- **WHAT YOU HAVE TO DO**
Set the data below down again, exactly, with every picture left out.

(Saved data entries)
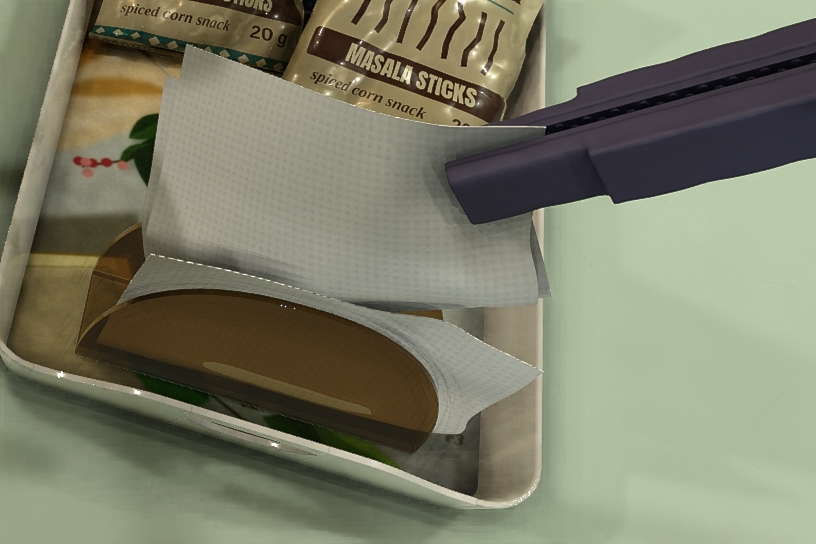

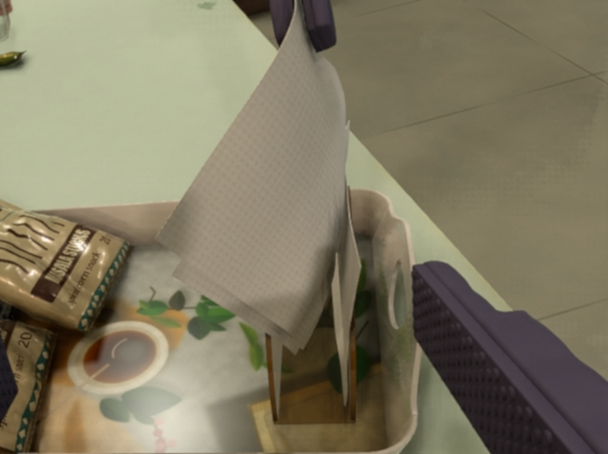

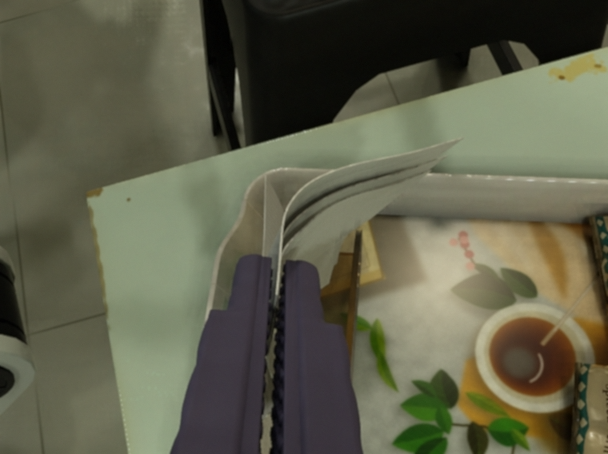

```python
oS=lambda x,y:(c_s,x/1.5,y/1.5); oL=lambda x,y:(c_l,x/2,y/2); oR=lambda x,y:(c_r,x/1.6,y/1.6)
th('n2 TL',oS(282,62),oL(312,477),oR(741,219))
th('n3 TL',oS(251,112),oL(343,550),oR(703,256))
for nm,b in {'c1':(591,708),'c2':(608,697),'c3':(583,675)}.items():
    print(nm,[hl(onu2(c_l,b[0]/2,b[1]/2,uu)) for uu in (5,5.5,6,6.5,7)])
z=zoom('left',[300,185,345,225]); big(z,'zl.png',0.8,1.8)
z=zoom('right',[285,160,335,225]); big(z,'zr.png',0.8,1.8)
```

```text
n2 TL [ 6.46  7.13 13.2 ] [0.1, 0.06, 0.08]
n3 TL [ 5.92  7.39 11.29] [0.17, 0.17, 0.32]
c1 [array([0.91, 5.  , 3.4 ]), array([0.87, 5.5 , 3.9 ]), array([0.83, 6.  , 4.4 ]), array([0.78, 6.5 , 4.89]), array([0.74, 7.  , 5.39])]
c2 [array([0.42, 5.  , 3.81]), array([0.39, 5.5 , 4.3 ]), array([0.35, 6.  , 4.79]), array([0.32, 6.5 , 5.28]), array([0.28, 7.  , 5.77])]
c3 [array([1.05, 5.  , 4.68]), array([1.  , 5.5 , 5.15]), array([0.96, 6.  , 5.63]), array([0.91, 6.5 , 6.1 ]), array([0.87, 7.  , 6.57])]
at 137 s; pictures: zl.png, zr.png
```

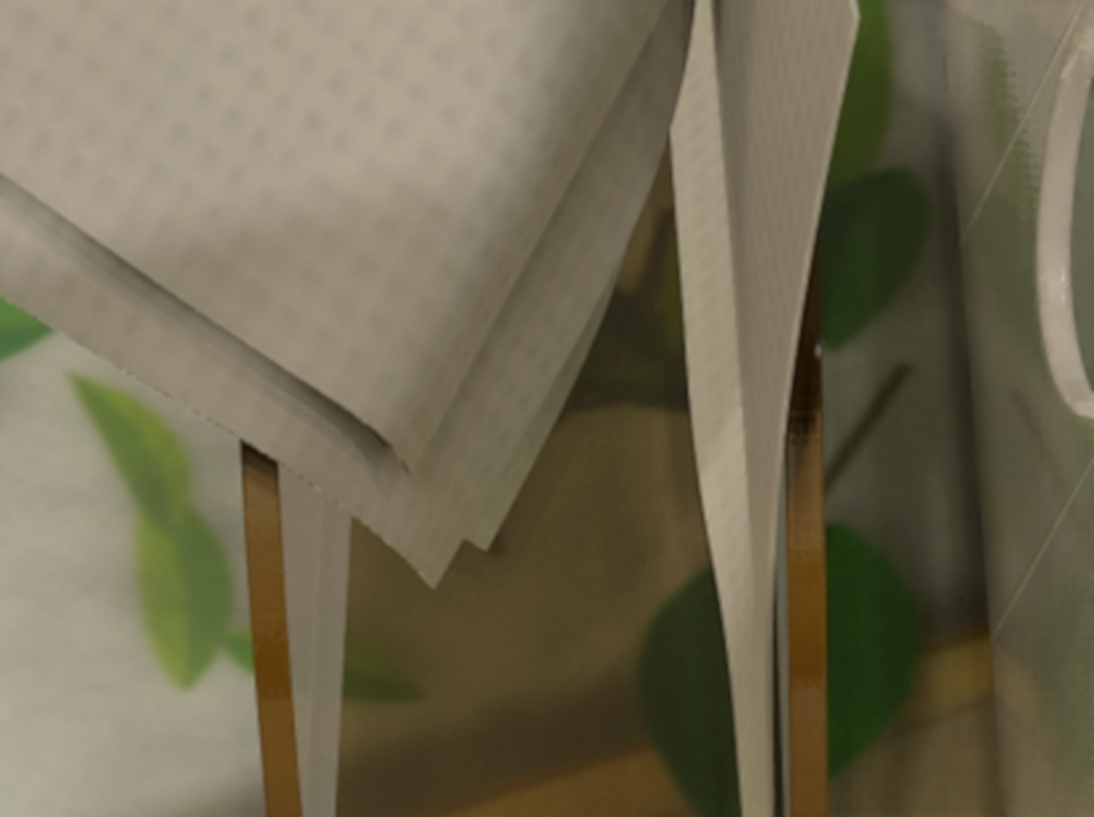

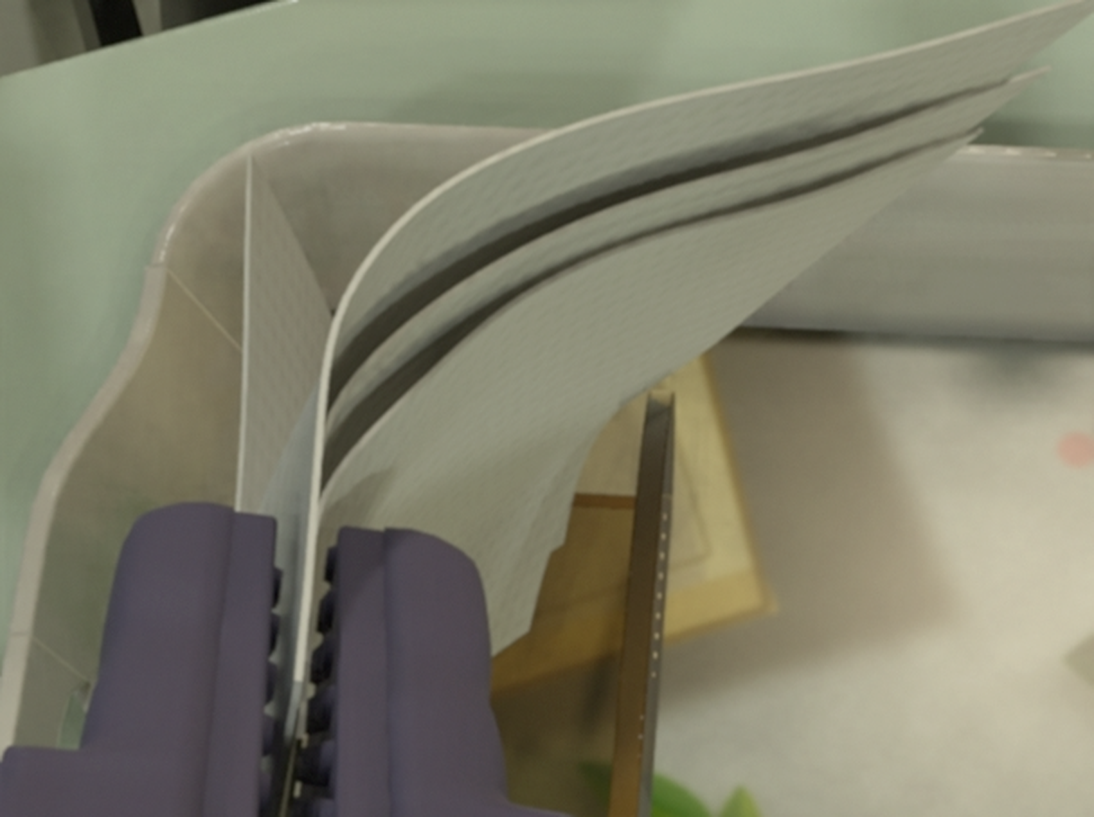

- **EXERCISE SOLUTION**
```python
oS=lambda x,y:(c_s,x/1.5,y/1.5); oL=lambda x,y:(c_l,x/2,y/2); oR=lambda x,y:(c_r,x/1.6,y/1.6)
th('n2 TL',oS(282,62),oL(312,477),oR(741,219))
th('n3 TL',oS(251,112),oL(343,550),oR(703,256))
for nm,b in {'c1':(591,708),'c2':(608,697),'c3':(583,675)}.items():
    print(nm,[hl(onu2(c_l,b[0]/2,b[1]/2,uu)) for uu in (5,5.5,6,6.5,7)])
z=zoom('left',[300,185,345,225]); big(z,'zl.png',0.8,1.8)
z=zoom('right',[285,160,335,225]); big(z,'zr.png',0.8,1.8)
```

```text
n2 TL [ 6.46  7.13 13.2 ] [0.1, 0.06, 0.08]
n3 TL [ 5.92  7.39 11.29] [0.17, 0.17, 0.32]
c1 [array([0.91, 5.  , 3.4 ]), array([0.87, 5.5 , 3.9 ]), array([0.83, 6.  , 4.4 ]), array([0.78, 6.5 , 4.89]), array([0.74, 7.  , 5.39])]
c2 [array([0.42, 5.  , 3.81]), array([0.39, 5.5 , 4.3 ]), array([0.35, 6.  , 4.79]), array([0.32, 6.5 , 5.28]), array([0.28, 7.  , 5.77])]
c3 [array([1.05, 5.  , 4.68]), array([1.  , 5.5 , 5.15]), array([0.96, 6.  , 5.63]), array([0.91, 6.5 , 6.1 ]), array([0.87, 7.  , 6.57])]
at 137 s; pictures: zl.png, zr.png
```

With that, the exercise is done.